8. method as claimed in claim 7, it is characterized in that, in order to make level translator can support higher frequency, increasing electric capacity and resistance between operational amplifier and reverser, electric capacity has isolated DC effect, resistance plays direct current biasing effect, makes the direct current offset of reverser and input signal irrelevant.

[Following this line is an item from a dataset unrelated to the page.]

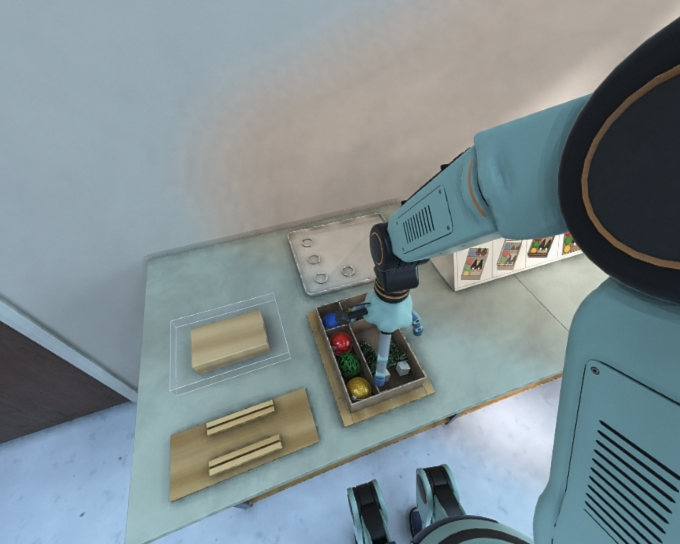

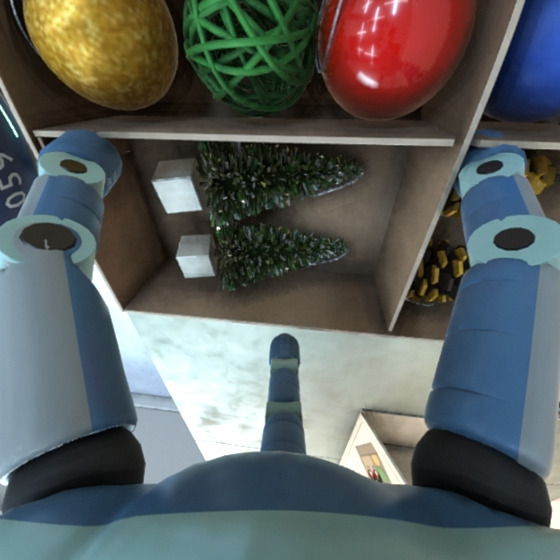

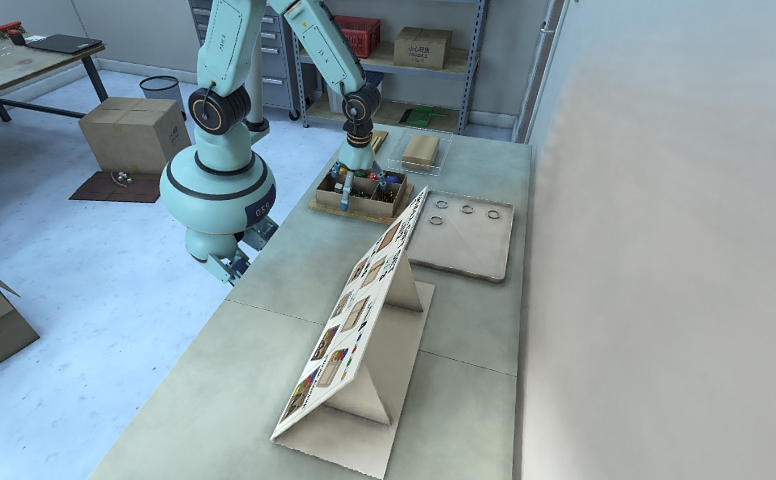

9. method as claimed in claim 7, is characterized in that the time delay in order to reduce logical block part, improves operating rate, takes following steps:

1) metal-oxide-semiconductor MN8_1, metal-oxide-semiconductor MN8_2 are connected with metal-oxide-semiconductor MN8_3, metal-oxide-semiconductor MP8_1, metal-oxide-semiconductor MP8_2 parallel connection, the source electrode of serial module structure is connected into inverter form mutually with the source electrode of parallel module, realizes the function of the first order latch of logical AND gate device and TSPC trigger device in TSPC latch;

2) metal-oxide-semiconductor MN8_4, metal-oxide-semiconductor MN8_5 connect with metal-oxide-semiconductor MN8_6, and the source electrode of serial module structure is connected into inverter form mutually with metal-oxide-semiconductor MP8_3 source electrode, realize the function of the first order latch of logical AND gate device and TSPC latch devices in TSPC latch;

3) after metal-oxide-semiconductor MP8_4, metal-oxide-semiconductor MP8_5 parallel connection, connect with MP8_6 again, wherein the drain electrode of MP8_6 connects power supply, the source electrode of metal-oxide-semiconductor MP8_4, metal-oxide-semiconductor MP8_5 is connected into inverter form mutually with metal-oxide-semiconductor MN8_7 source electrode, realizes the function of the first order latch of logical AND gate device and TSPC latch devices in TSPC latch.